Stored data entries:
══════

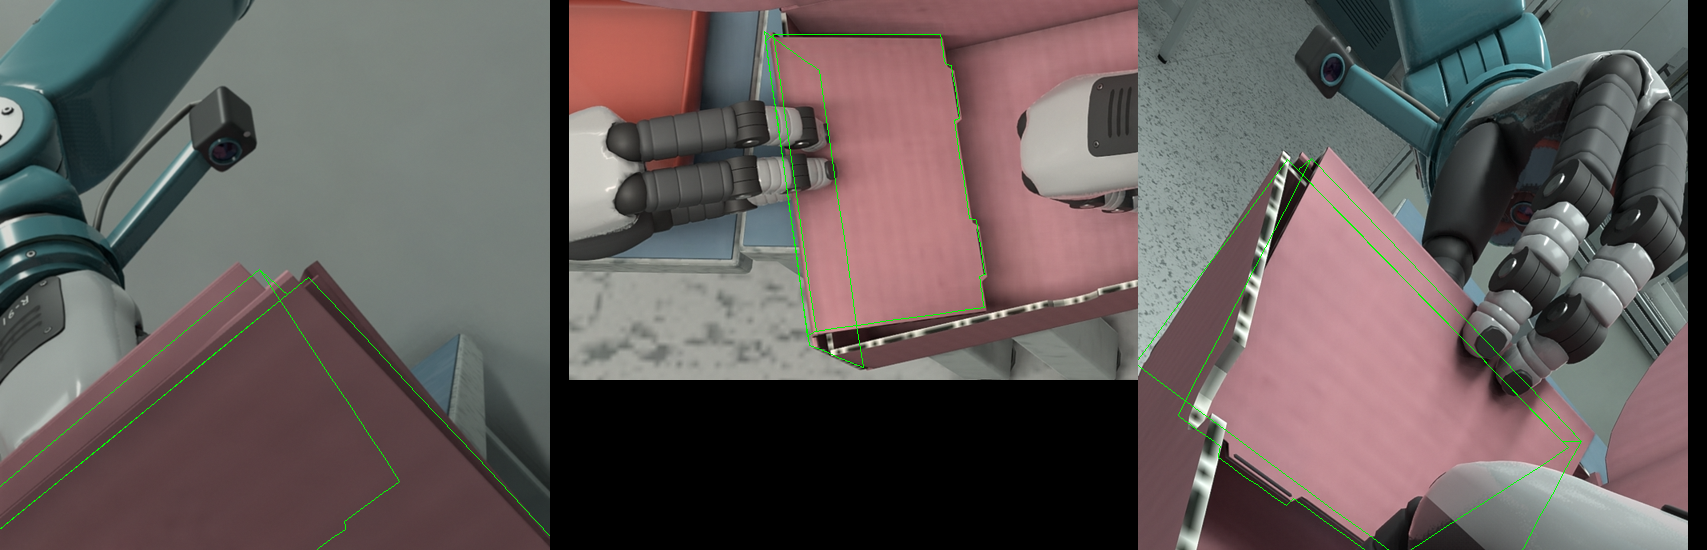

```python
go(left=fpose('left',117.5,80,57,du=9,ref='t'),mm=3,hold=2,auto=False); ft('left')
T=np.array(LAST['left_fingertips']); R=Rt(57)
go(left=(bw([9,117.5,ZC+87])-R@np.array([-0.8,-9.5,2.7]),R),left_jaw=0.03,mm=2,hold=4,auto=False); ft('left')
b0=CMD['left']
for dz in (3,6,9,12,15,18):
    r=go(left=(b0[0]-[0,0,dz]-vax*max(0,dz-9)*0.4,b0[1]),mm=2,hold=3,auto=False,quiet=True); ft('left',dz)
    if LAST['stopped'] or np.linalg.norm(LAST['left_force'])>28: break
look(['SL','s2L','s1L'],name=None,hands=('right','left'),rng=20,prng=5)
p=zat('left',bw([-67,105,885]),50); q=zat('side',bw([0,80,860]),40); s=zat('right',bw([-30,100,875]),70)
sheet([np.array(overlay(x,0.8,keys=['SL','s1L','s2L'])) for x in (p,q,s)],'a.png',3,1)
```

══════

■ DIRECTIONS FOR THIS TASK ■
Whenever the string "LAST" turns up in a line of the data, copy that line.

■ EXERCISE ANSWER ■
T=np.array(LAST['left_fingertips']); R=Rt(57)
    if LAST['stopped'] or np.linalg.norm(LAST['left_force'])>28: break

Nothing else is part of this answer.